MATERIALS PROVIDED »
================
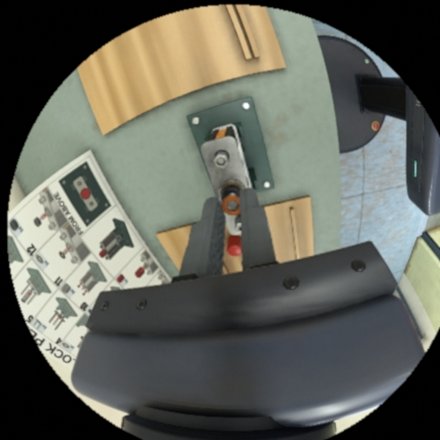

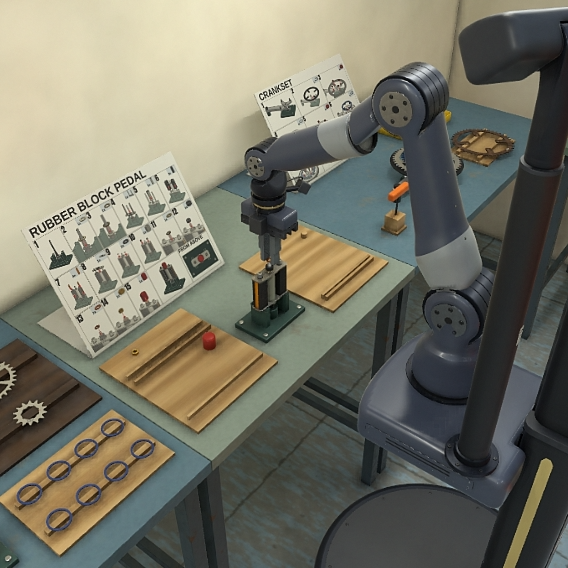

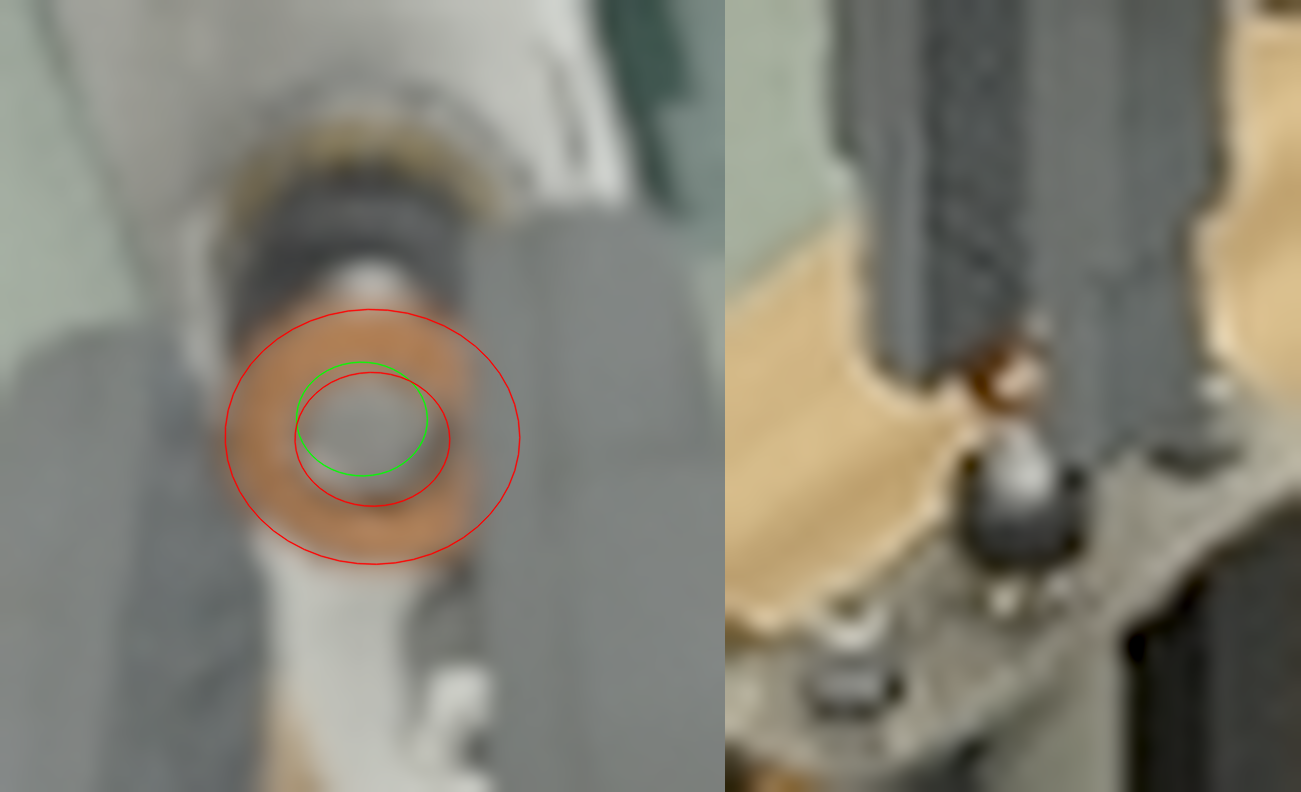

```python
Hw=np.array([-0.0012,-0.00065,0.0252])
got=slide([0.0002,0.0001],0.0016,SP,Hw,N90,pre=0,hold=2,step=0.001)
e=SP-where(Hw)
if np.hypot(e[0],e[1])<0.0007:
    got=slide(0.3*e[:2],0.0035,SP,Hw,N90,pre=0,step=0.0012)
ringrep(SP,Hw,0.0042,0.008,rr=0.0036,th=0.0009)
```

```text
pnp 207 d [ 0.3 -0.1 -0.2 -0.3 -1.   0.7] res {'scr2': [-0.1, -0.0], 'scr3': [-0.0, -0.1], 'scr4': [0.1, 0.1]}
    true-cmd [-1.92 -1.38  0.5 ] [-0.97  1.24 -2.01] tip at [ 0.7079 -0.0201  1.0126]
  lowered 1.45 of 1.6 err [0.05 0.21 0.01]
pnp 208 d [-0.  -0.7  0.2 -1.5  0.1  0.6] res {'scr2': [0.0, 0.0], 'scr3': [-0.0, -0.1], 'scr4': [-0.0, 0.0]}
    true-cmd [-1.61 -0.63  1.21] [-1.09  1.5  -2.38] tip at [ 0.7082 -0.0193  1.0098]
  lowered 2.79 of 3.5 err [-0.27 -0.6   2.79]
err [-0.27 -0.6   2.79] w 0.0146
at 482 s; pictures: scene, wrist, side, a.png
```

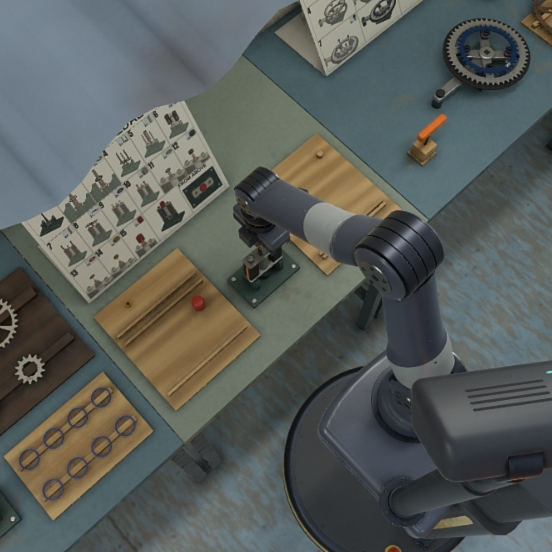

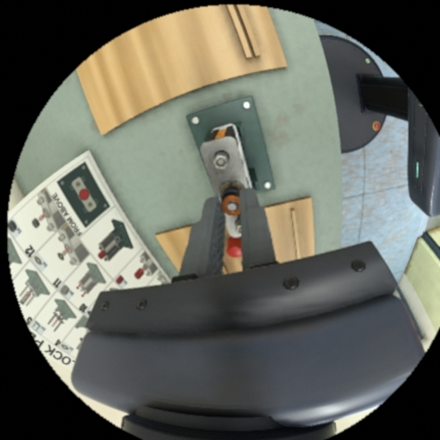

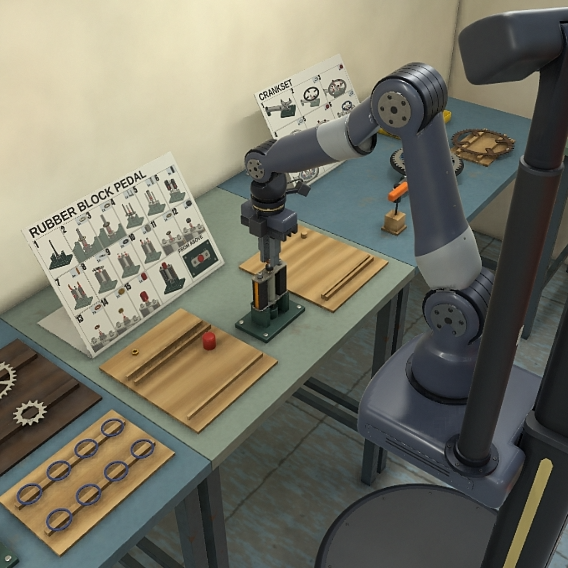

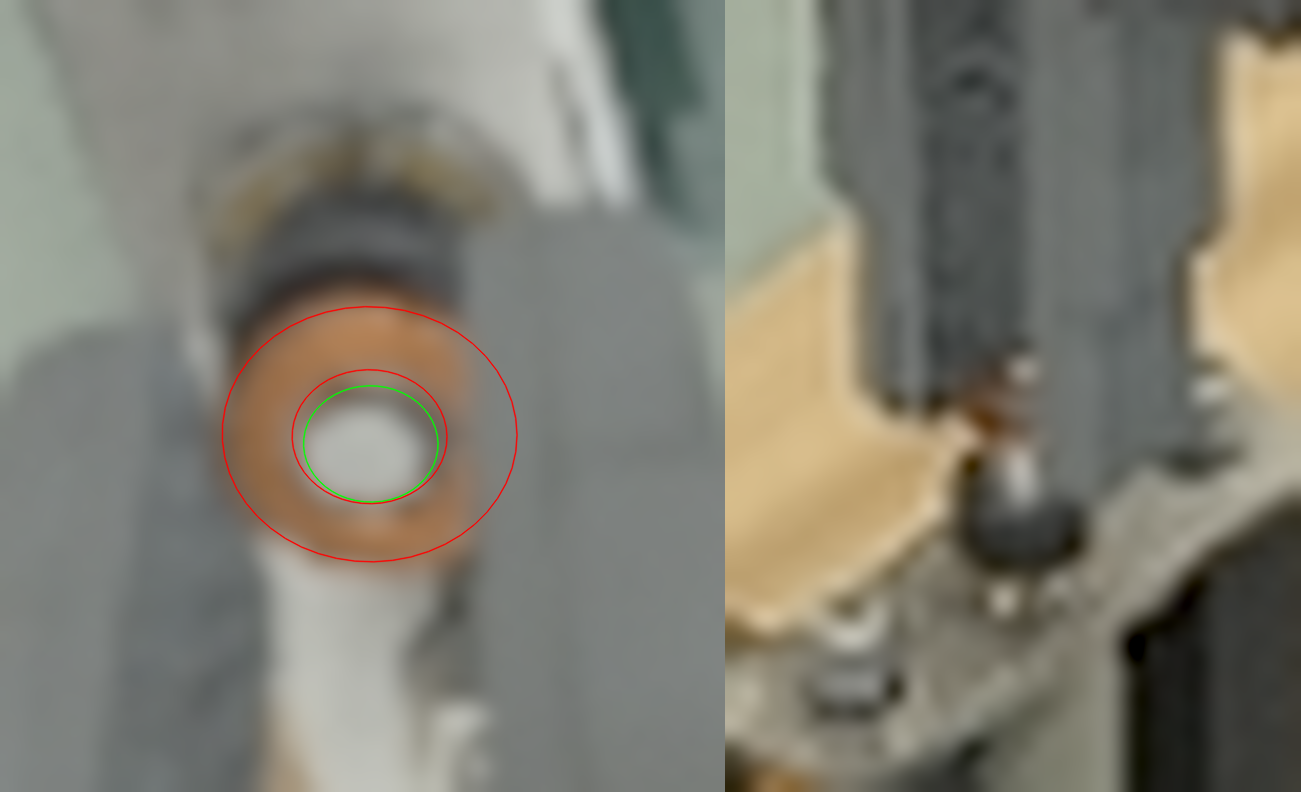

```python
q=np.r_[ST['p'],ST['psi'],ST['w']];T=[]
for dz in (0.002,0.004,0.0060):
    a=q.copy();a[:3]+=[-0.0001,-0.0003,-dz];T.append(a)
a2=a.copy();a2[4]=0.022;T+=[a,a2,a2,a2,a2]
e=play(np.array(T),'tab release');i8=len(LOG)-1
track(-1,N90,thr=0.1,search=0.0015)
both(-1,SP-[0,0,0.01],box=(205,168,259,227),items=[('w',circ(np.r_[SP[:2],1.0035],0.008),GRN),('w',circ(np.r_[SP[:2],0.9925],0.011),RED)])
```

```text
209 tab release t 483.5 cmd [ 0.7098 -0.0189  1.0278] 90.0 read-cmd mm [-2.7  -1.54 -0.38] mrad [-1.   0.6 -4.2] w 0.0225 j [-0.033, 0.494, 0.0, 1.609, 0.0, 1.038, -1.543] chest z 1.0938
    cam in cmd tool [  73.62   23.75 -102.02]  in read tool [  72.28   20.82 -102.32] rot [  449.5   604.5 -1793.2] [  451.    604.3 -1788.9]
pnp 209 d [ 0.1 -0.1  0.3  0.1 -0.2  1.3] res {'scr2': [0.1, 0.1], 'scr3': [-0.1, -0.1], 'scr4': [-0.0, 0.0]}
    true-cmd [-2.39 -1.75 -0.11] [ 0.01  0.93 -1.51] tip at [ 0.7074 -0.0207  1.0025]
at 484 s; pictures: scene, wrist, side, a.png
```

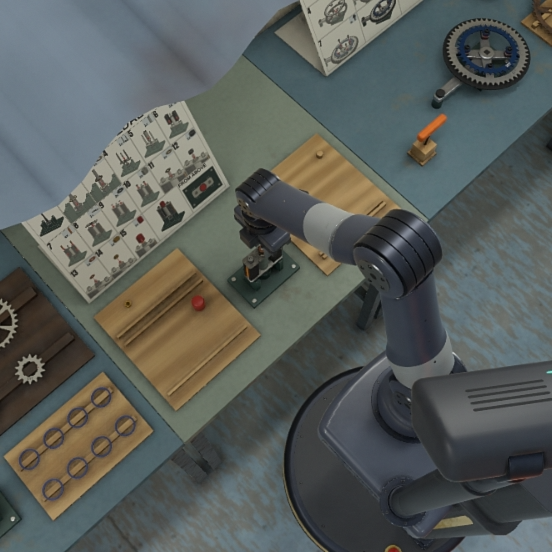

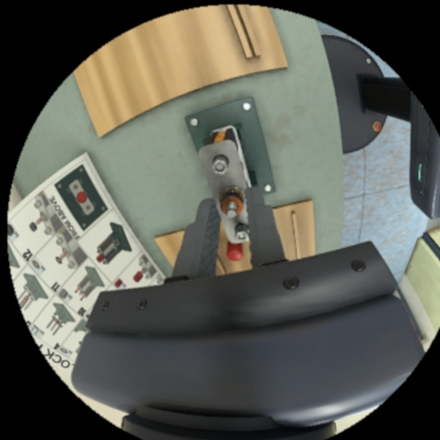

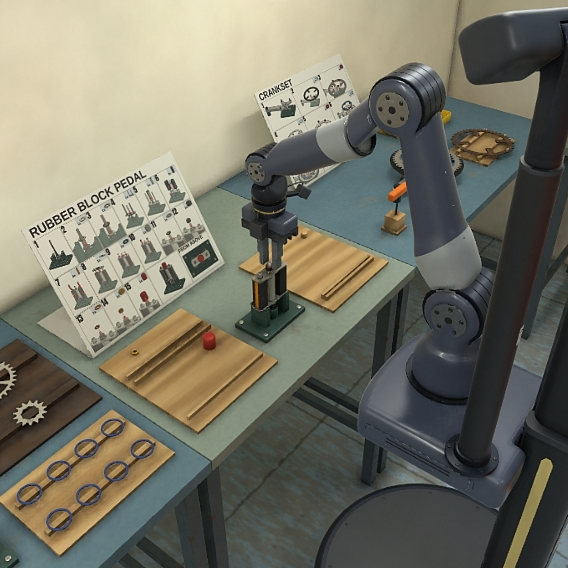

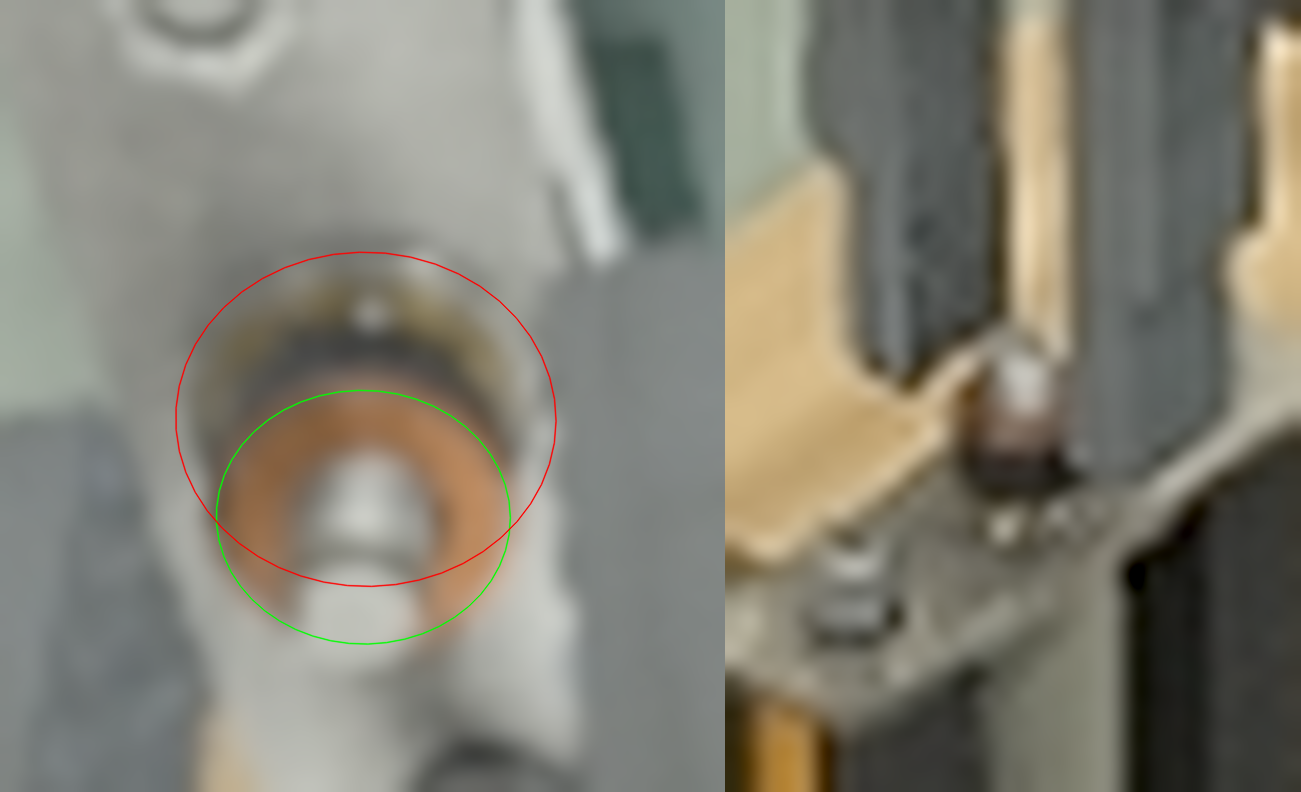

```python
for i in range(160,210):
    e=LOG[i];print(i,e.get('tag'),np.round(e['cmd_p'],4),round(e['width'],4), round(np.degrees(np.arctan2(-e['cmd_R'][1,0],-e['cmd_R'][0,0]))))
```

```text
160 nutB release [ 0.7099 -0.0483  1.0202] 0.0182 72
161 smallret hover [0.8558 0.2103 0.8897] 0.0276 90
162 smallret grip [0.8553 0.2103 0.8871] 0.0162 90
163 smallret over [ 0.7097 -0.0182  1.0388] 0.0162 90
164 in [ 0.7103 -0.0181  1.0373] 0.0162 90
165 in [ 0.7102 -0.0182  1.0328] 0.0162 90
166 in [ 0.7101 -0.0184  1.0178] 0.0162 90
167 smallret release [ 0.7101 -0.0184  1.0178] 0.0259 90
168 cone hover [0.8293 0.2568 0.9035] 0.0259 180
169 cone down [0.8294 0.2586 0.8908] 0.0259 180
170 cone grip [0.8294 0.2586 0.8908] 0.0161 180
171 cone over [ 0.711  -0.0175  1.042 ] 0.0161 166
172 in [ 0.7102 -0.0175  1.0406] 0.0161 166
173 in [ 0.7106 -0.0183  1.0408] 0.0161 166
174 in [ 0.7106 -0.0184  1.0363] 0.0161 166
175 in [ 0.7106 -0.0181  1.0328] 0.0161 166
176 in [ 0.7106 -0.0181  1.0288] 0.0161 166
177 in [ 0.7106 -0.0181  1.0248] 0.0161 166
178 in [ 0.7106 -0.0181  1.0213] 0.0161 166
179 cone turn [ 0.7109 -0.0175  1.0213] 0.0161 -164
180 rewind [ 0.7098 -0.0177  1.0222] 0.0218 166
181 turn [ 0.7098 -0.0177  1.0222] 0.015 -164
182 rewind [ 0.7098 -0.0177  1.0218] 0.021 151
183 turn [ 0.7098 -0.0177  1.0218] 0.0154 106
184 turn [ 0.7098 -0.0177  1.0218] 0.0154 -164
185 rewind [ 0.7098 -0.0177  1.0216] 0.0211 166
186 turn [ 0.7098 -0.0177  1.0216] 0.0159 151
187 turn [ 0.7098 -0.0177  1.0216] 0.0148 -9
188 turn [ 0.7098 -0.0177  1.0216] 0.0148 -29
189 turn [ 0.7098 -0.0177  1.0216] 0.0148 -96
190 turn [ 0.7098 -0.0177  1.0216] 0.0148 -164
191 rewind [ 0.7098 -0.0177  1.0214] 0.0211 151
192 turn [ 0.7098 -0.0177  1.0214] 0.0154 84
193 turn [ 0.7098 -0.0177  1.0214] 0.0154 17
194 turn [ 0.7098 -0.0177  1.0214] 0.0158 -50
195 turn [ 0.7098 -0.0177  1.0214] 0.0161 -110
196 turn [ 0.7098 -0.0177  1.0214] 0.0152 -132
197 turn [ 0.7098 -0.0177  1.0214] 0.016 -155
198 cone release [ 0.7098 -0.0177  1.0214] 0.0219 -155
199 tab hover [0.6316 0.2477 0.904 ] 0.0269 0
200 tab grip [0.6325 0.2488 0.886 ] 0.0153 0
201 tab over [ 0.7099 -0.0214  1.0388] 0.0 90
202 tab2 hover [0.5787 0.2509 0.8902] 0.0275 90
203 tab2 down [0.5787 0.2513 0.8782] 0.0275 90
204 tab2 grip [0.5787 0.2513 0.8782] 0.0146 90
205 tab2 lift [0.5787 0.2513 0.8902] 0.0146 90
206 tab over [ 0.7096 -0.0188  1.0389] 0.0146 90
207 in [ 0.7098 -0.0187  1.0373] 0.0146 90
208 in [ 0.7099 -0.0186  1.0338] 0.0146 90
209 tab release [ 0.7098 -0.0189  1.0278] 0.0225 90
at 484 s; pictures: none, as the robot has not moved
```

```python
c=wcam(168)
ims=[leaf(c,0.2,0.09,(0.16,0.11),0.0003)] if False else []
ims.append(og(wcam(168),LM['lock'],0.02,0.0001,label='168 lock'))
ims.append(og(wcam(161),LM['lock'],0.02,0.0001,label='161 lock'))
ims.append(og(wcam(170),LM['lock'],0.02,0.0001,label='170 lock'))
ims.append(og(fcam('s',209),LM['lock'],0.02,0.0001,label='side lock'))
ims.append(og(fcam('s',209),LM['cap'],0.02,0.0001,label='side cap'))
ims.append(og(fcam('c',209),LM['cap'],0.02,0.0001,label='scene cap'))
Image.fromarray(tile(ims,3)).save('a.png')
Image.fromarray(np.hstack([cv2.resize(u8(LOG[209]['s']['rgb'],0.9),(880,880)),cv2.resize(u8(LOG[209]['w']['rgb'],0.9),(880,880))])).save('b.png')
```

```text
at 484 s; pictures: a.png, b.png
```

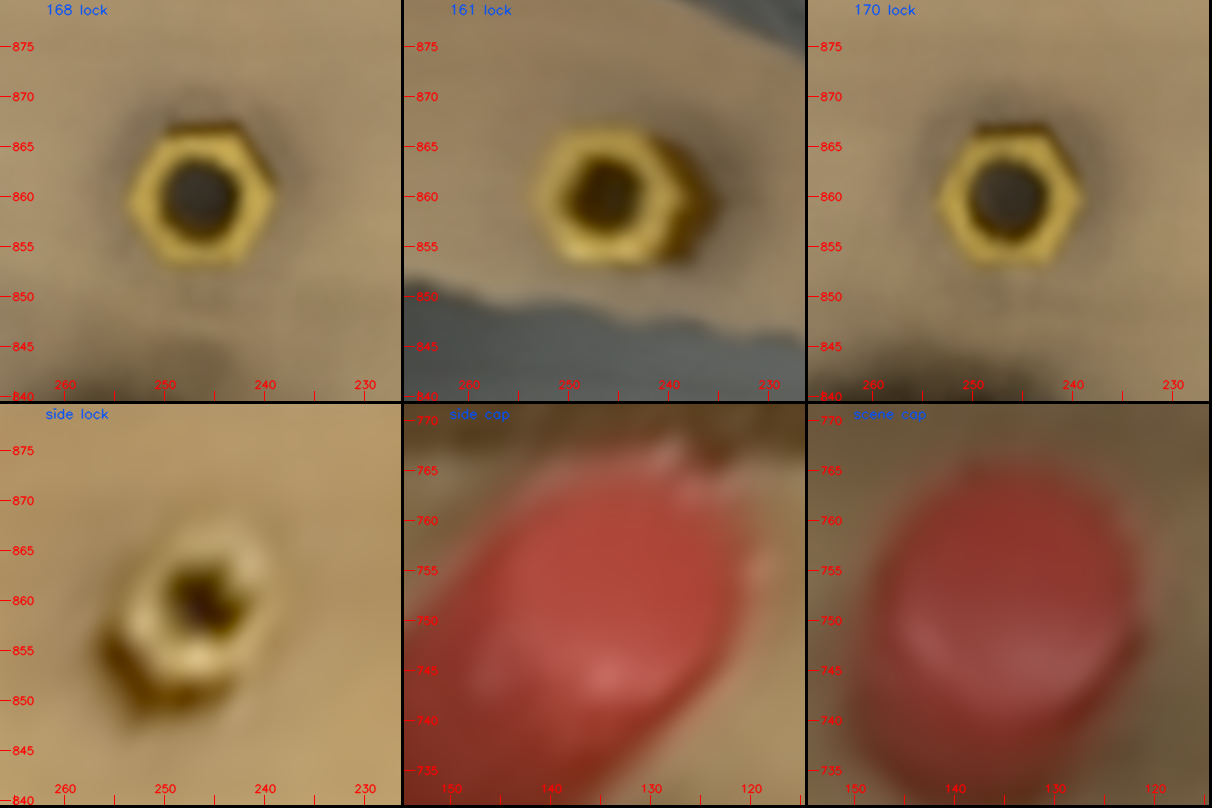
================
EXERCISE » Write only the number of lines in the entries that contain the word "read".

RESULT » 2